I'd like to determine the frequency of the reflections, and their arrival time at the throat vs the original signal.
What measurements .... impulse, spectrogram, etc, would you use?
Any examples of how to do this, in a quasi anechoic testing environment, would be greatly appreciated...
Many Thanks in advance! mark
How do you measure the reflections that bounce back into a horn's throat ?
I'd like to determine the frequency of the reflections, and their arrival time at the throat vs the original signal.
What measurements .... impulse, spectrogram, etc, would you use?
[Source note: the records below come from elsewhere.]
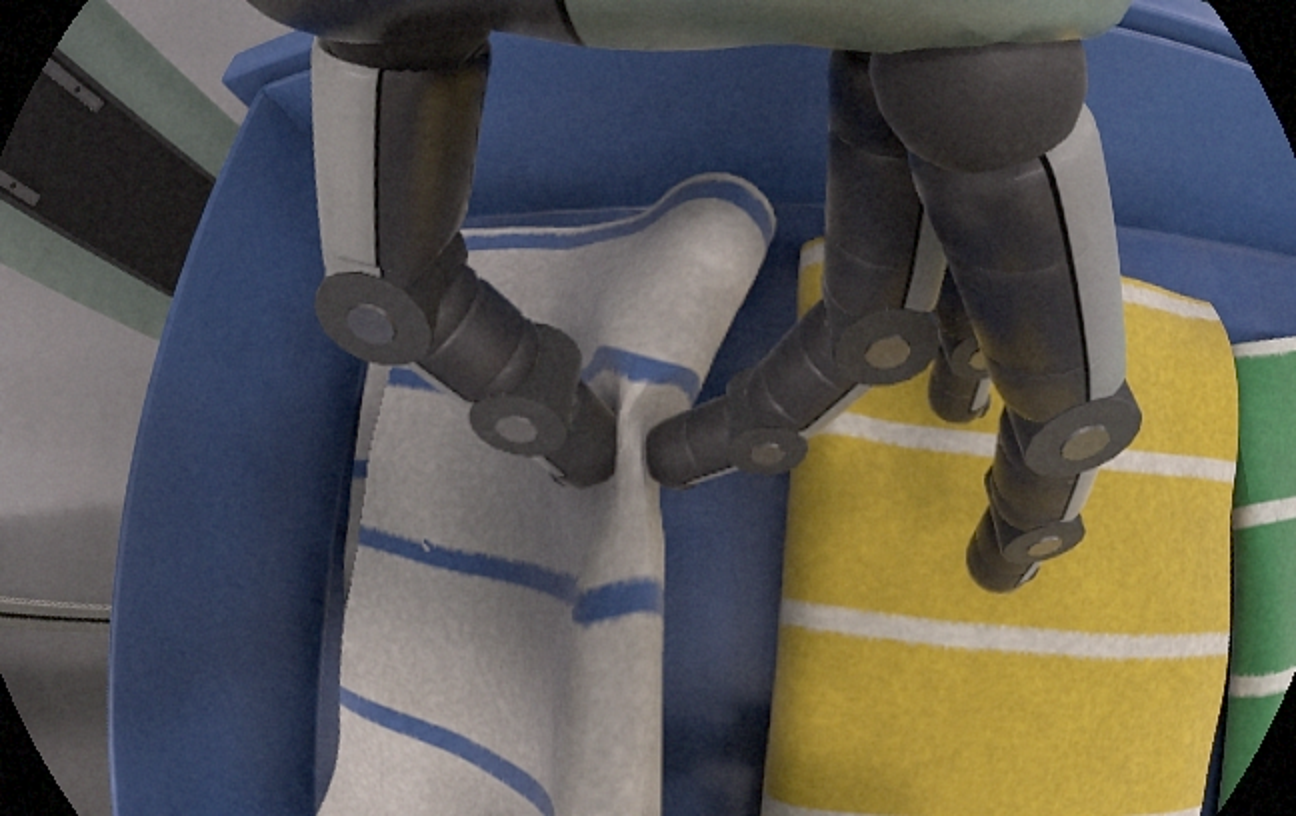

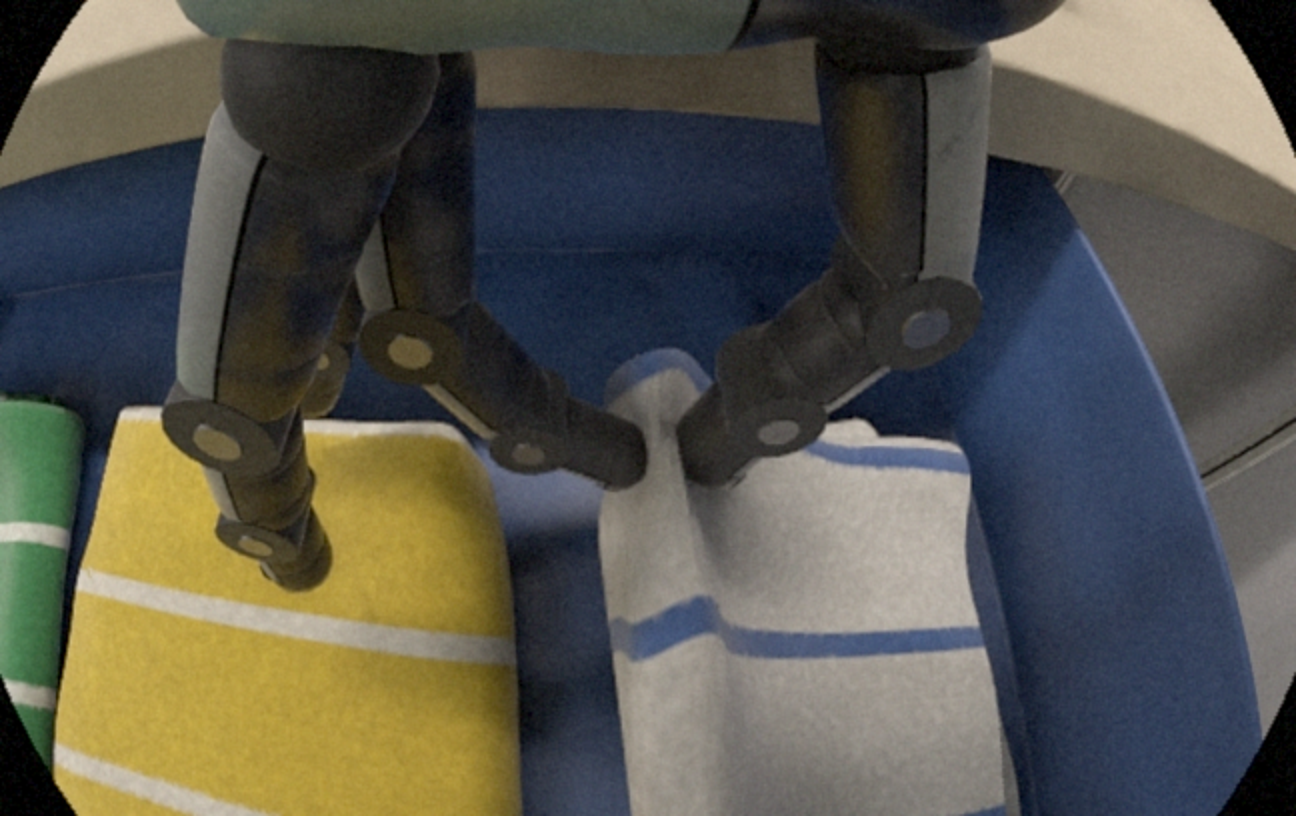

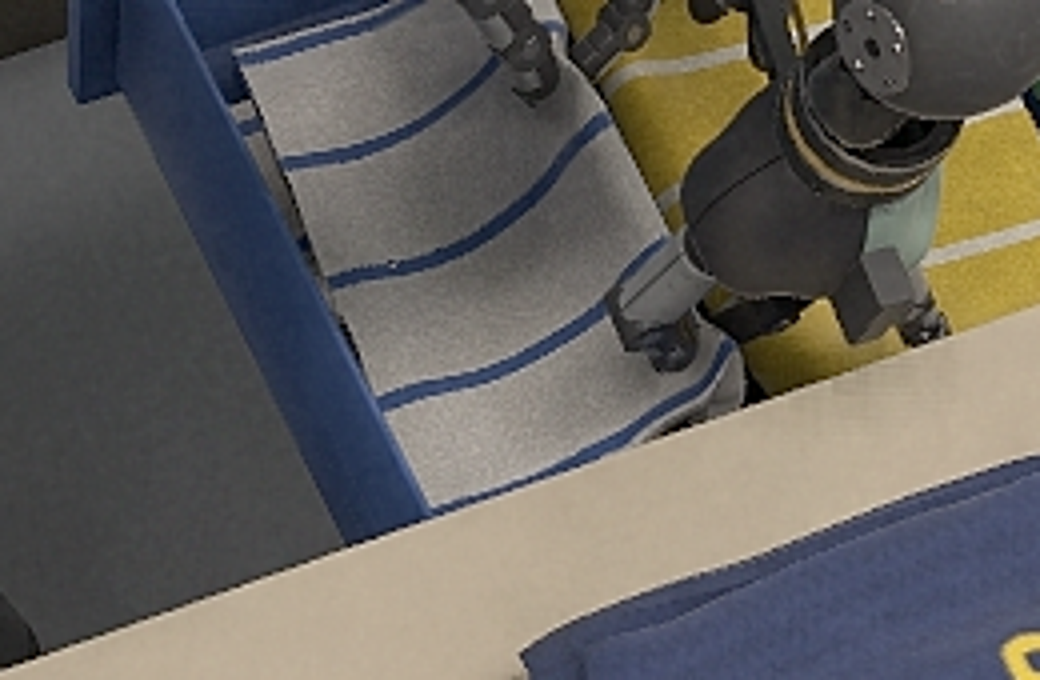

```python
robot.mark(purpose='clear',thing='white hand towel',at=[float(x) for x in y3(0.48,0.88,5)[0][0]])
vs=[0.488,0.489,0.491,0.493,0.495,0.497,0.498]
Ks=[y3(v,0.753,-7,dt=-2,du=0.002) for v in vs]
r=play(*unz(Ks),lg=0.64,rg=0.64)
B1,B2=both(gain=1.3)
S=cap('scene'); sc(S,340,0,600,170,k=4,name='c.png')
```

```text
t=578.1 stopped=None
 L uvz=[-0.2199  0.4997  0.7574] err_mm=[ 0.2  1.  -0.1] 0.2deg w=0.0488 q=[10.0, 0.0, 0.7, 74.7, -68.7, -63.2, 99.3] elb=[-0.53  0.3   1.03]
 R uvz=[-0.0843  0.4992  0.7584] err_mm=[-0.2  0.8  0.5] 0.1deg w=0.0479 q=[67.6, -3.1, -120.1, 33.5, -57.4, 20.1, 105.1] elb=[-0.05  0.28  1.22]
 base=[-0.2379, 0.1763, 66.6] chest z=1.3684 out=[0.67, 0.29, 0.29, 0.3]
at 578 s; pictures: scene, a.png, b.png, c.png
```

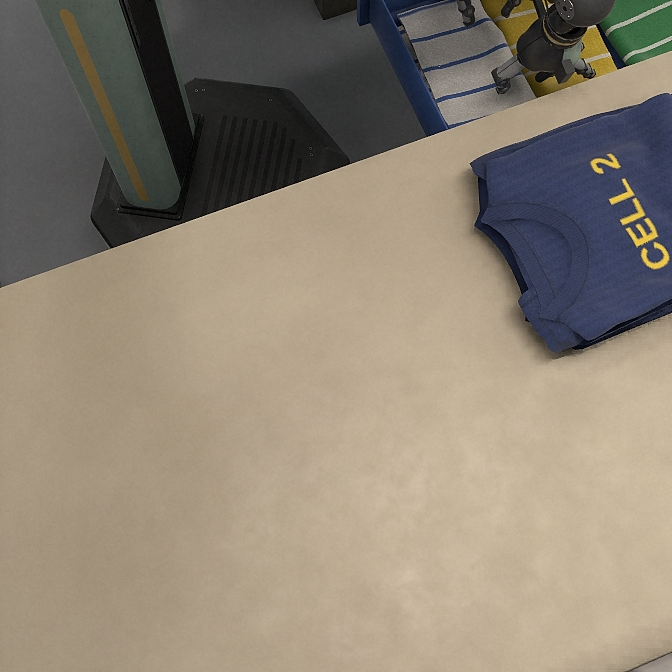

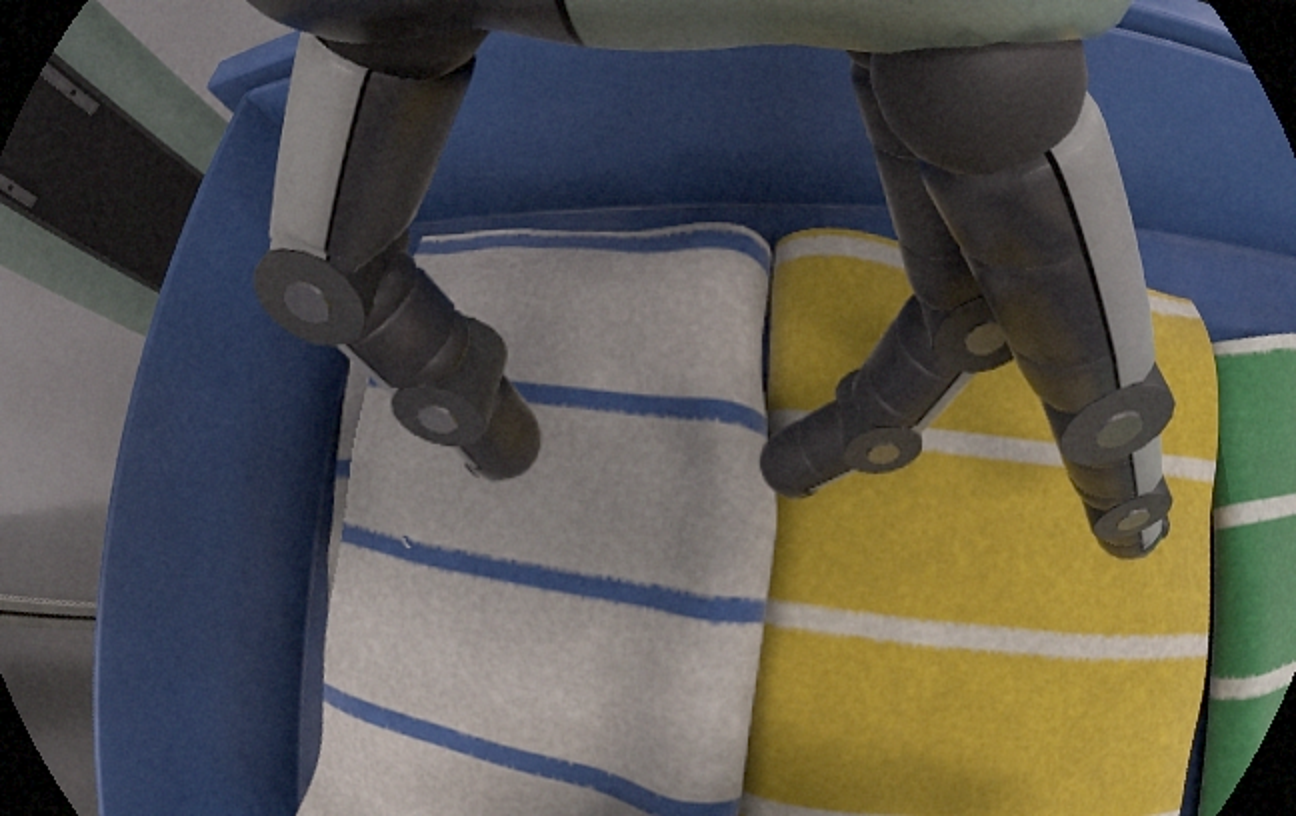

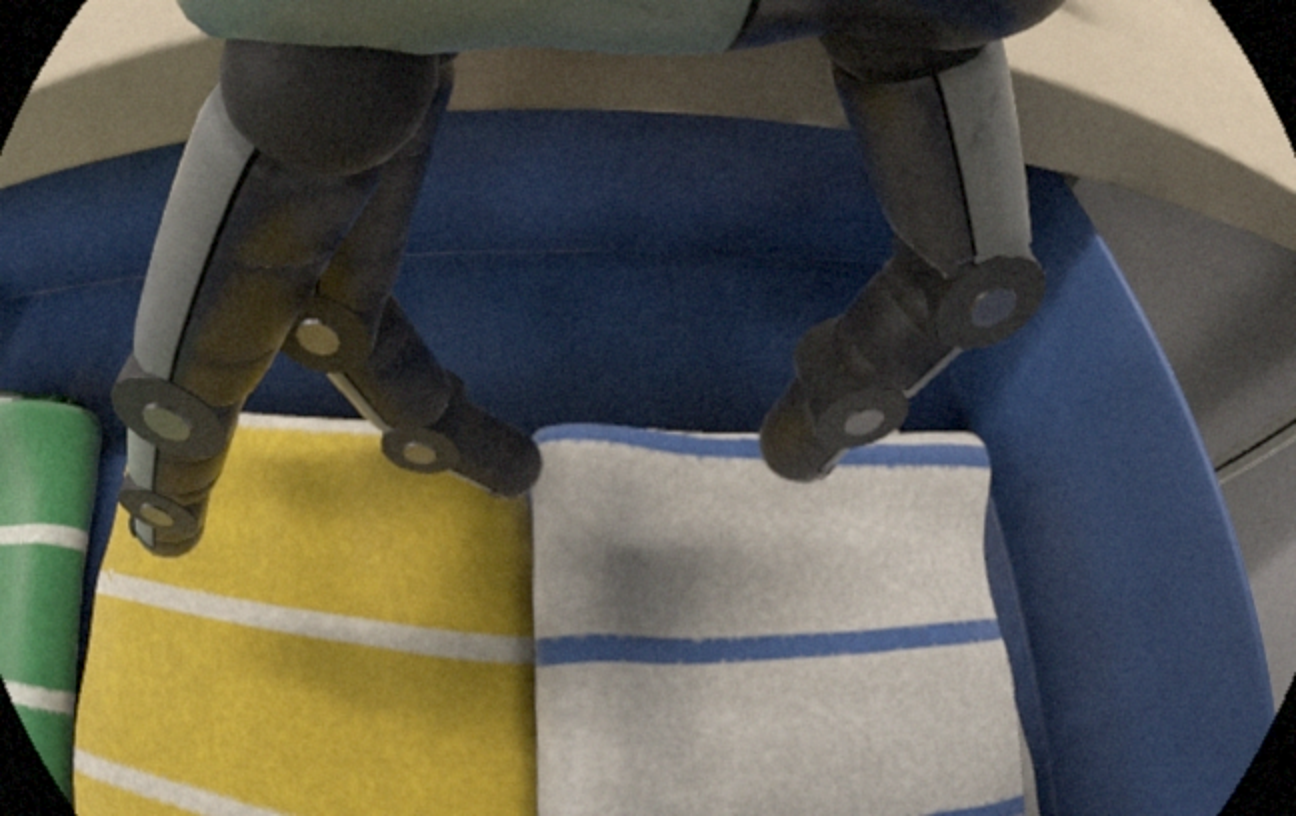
Any examples of how to do this, in a quasi anechoic testing environment, would be greatly appreciated...
Many Thanks in advance! mark
To be honest, "I" don't measure them -- at least directly. Some of the reflections can be calculated based on the resonances of the horn: mainly the depth of the axis. Look in the linked article where it discusses pink noise for freq. responses. Beyond the fundamental resonance, I have no idea how other reflections are measured. You can look up "HOM" in a search and find more about it.
Factors Affecting Sonic Quality of Mid & HF Horns & Waveguides
Factors Affecting Sonic Quality of Mid & HF Horns & Waveguides
They may show up in the impedance curve (for the frequency), and in the step
response (for the time delay).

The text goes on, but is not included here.